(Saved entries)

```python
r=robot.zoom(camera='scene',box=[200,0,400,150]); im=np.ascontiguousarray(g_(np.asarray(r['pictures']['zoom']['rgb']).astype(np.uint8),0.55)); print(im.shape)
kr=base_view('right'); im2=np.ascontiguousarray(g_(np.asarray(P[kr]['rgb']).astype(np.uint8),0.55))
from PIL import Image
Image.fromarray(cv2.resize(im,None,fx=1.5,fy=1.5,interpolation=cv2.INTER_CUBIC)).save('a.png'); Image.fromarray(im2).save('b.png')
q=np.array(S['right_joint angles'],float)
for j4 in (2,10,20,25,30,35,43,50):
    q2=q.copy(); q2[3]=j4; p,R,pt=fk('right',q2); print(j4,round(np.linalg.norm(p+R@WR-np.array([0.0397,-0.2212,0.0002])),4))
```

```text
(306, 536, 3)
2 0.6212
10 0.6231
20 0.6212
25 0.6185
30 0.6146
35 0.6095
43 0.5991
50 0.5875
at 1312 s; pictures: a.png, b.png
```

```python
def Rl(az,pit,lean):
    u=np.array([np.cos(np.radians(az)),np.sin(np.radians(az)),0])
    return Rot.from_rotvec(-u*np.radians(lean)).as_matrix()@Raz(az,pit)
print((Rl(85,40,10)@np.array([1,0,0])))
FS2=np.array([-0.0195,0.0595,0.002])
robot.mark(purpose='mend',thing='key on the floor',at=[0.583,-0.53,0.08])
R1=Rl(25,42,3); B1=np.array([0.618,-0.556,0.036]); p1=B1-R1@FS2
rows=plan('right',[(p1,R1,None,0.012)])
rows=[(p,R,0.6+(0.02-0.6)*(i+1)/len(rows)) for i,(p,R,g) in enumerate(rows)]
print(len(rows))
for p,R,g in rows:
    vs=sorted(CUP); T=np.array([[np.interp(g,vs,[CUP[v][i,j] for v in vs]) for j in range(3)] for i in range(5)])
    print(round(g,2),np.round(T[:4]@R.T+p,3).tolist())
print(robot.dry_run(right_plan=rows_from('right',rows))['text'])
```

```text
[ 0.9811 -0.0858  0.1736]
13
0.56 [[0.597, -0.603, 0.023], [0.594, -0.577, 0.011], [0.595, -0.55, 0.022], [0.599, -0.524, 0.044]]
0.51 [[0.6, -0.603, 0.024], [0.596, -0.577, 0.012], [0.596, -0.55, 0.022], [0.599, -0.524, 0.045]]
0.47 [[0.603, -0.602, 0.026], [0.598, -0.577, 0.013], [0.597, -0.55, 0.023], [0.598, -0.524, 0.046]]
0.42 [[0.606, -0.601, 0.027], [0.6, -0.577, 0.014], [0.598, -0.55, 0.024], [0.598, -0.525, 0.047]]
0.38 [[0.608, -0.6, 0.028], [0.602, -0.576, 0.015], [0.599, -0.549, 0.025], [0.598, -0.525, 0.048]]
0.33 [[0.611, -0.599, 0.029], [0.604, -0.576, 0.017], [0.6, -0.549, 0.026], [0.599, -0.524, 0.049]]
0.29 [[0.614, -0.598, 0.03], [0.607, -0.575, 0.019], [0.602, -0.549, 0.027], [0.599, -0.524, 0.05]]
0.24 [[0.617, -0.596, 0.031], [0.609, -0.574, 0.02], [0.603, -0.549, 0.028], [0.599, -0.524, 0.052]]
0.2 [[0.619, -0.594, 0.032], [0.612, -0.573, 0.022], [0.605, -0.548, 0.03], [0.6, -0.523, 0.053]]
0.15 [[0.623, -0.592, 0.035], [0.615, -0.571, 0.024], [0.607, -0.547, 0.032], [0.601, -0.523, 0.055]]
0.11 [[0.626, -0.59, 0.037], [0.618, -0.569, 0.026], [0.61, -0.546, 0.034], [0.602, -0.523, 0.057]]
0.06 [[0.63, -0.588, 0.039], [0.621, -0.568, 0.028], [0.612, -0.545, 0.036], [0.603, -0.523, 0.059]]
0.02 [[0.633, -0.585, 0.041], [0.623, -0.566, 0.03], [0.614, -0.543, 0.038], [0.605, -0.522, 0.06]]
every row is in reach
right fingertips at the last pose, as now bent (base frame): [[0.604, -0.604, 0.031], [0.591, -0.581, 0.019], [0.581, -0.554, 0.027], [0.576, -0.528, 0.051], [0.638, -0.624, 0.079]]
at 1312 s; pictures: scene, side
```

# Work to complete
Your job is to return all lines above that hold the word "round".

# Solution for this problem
    q2=q.copy(); q2[3]=j4; p,R,pt=fk('right',q2); print(j4,round(np.linalg.norm(p+R@WR-np.array([0.0397,-0.2212,0.0002])),4))
    print(round(g,2),np.round(T[:4]@R.T+p,3).tolist())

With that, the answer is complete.